黄瑾琛说:“这是无名岛附近最高点,我喜欢高处,方便判断这个装神弄鬼的人在什么地方。”
寇桐问:“如果这个人也喜欢高处呢?”
黄瑾琛舔了舔嘴唇,轻轻地笑着说:“一山不容二虎。”
寇桐点点头:“很好,我负责把你送到电视塔上,等你完事打个电话给我,我来接你。”
黄瑾琛侧头看着他:“基友,即使你不是母的,我也不会嫌弃自己的山头有你的存在的。”
寇桐语气波澜不惊地说:“很好,承蒙不弃——不过我要去给母上大人买卫生巾。”
黄瑾琛沉默了一会:“你母上大人太逆天了,你会被当成变态的,帅哥。”
“不要紧。”寇桐苦中作乐地说,“那玩意当鞋垫其实不错,又软又吸汗。”
黄瑾琛:“……”
突然,寇桐猛地一打方向盘,闪过了一颗小炮弹一样冲着挡风玻璃撞过来的乌鸦,那畜生呼啸而过,寇桐仿佛能听见它翅膀扇出来的劲风。
“坏菜了,我们是怎么被发现的?”寇桐说,随后,果如其言,继而连三的自杀式鸟体炸弹像他们飞奔过来,空袭开始了。
挡风玻璃上顿时出现了一堆鸟类的尸体、羽毛以及不明液体,防雨刷已经被折断了,眨眼功夫,那玻璃居然有被碰坏的痕迹,很快就出现了一个蜘蛛网一样的裂痕,黄瑾琛从兜里取出一把小□□。

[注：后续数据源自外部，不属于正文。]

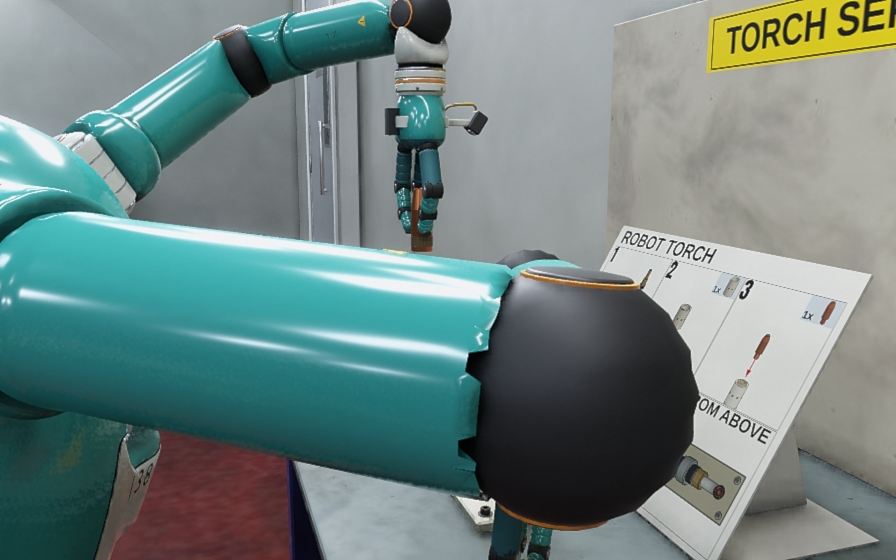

在玻璃破碎的那一刹那,寇桐低头躲闪,黄瑾琛迅速地扣动扳机,乌鸦中弹歇菜,落到地上,却变成了一张小小的黑纸。
“所以我最讨厌这些封建社会残留物。”黄瑾琛把□□丢在一边,从他扛的大包里取出一条机枪,光棍地拉下他那一边的车窗,架在肩膀上,冲着窗外一阵扫射。
“我擦!黄二胖!这是城市里!别人都看不见这些乌鸦,你屠杀能不能小点动静!”寇桐的咆哮声在枪声和混乱里传来,“一会让我怎么和警察解释?说排气管子里被人塞了一串二踢脚么?!”

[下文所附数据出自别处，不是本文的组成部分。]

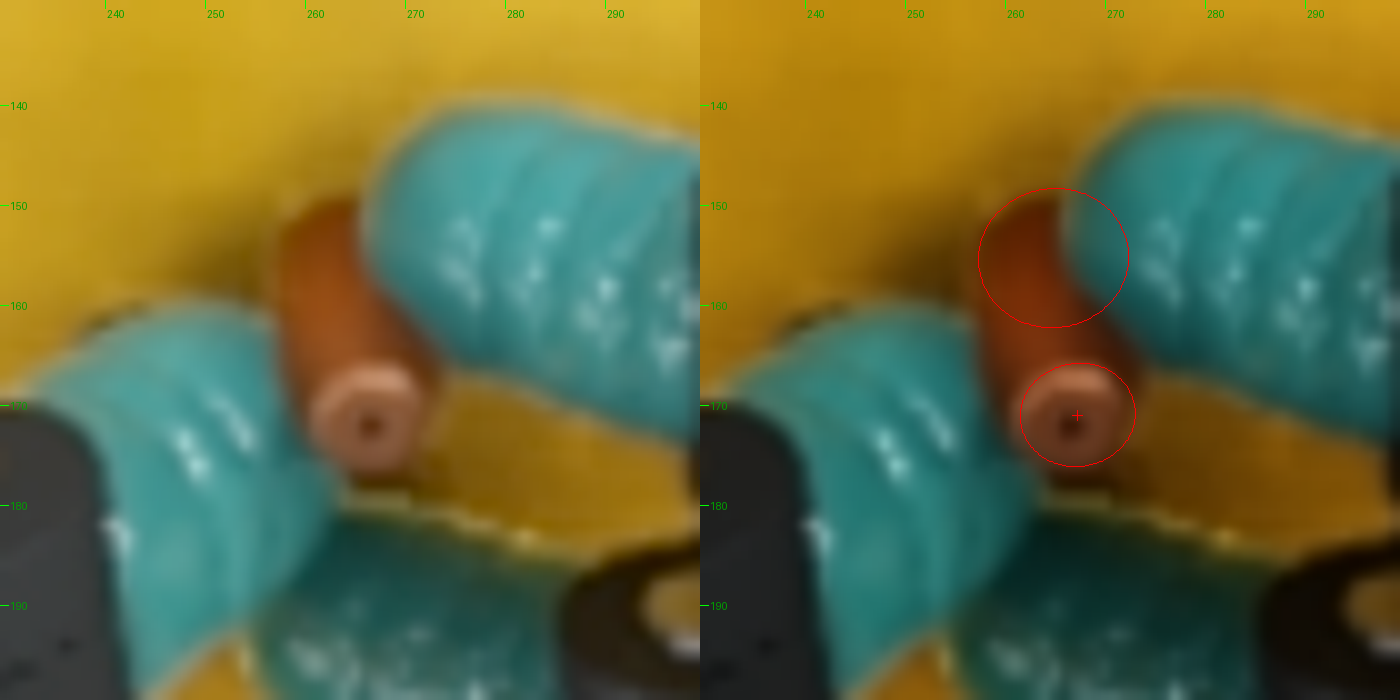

黄瑾琛大声笑起来:“寇专家,你最迷人的地方,就是在最苦逼的时候仍然能活出生生不息的创意!”
寇桐一抬手扼住一只闯进车里来的乌鸦的脖子,在它变成一块小纸片之后低骂了一句,随后从兜里摸出打火机:“你打死他们有什么用,接着!”
他猛地一踩油门,随后方向盘用力往一边打去,撞开了一堆鸟,然后抬手把打火机从已经破碎成一块一块的挡风玻璃那里扔了出去。

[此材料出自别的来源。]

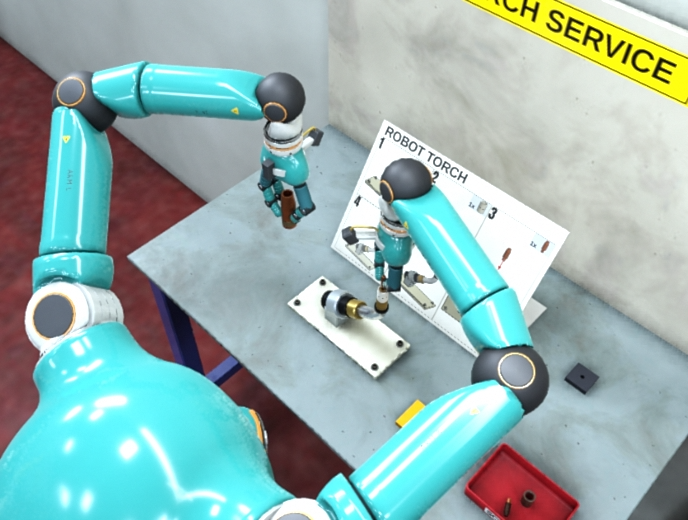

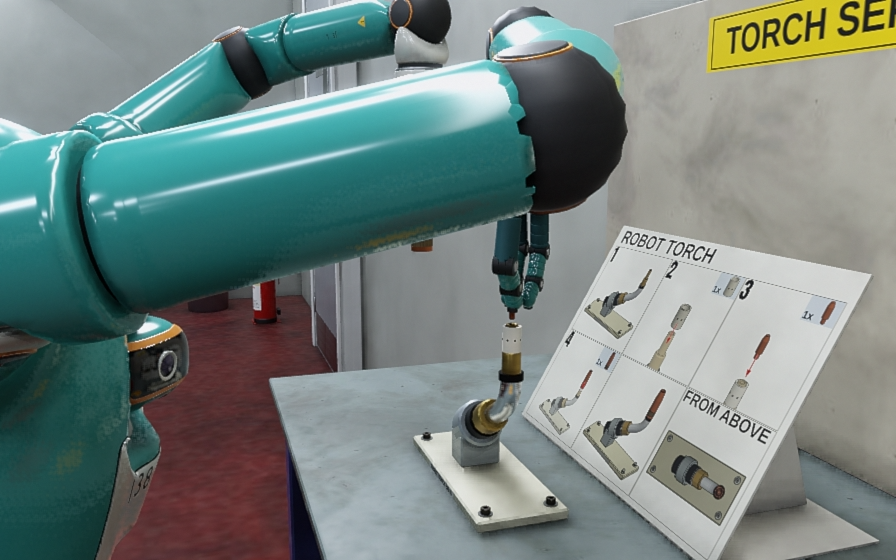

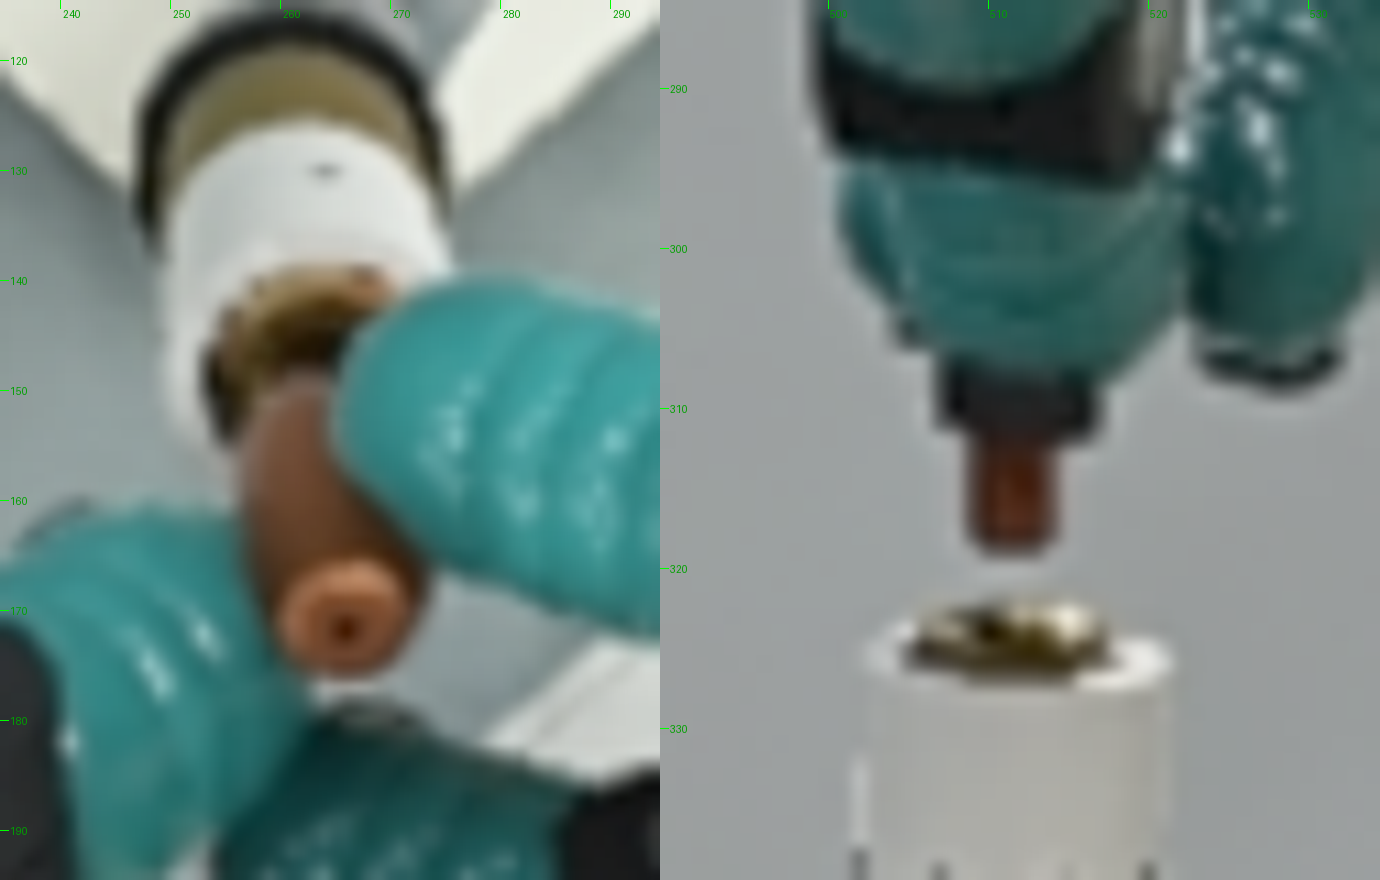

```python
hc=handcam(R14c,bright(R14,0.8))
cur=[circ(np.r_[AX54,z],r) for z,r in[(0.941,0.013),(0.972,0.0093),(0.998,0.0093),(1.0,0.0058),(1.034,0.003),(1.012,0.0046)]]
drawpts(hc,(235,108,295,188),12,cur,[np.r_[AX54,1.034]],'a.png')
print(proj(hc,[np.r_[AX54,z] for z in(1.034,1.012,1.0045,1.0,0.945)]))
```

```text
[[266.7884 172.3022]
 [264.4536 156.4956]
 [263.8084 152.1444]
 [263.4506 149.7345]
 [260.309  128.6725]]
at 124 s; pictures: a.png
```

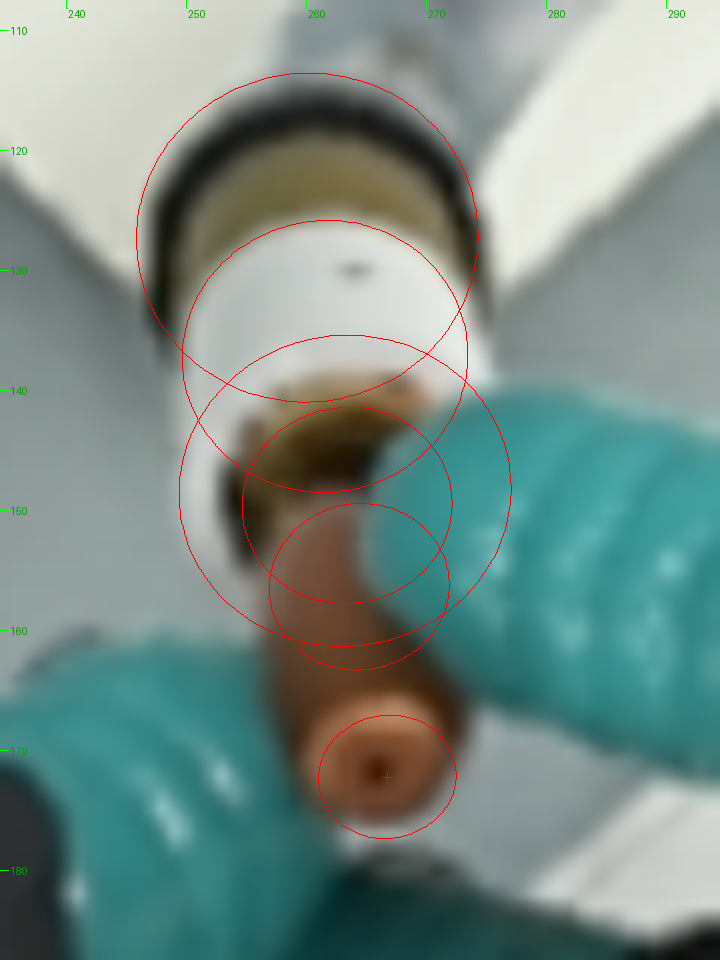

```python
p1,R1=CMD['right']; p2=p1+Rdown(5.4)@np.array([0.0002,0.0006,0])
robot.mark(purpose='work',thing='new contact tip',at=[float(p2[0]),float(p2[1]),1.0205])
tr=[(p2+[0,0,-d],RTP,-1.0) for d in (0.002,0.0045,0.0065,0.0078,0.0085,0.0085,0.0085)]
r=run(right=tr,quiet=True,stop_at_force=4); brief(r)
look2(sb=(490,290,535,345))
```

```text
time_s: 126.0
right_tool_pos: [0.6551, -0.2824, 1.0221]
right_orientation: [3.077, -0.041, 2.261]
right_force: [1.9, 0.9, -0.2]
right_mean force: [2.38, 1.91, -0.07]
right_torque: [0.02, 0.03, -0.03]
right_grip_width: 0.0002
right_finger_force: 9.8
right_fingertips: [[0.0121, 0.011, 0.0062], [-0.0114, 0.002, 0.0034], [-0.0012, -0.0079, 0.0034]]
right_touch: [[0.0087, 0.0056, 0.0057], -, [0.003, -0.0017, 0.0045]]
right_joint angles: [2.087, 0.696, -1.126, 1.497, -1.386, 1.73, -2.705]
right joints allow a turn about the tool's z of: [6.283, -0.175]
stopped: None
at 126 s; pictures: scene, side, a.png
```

黄瑾琛立刻会意,准确无误地打中了它,寇桐的车速快得惊人,在火苗没有完全炸开的时候就从下面穿了过去,小爆炸之后却烧起了大火——因为那些前仆后继的纸鸟都变成了燃料。
但是不知道为什么,它们仍然像飞蛾一样地往里扑,从当空往下,那里形成了一片烟与火,黑鸦蒙蒙的旋风形状。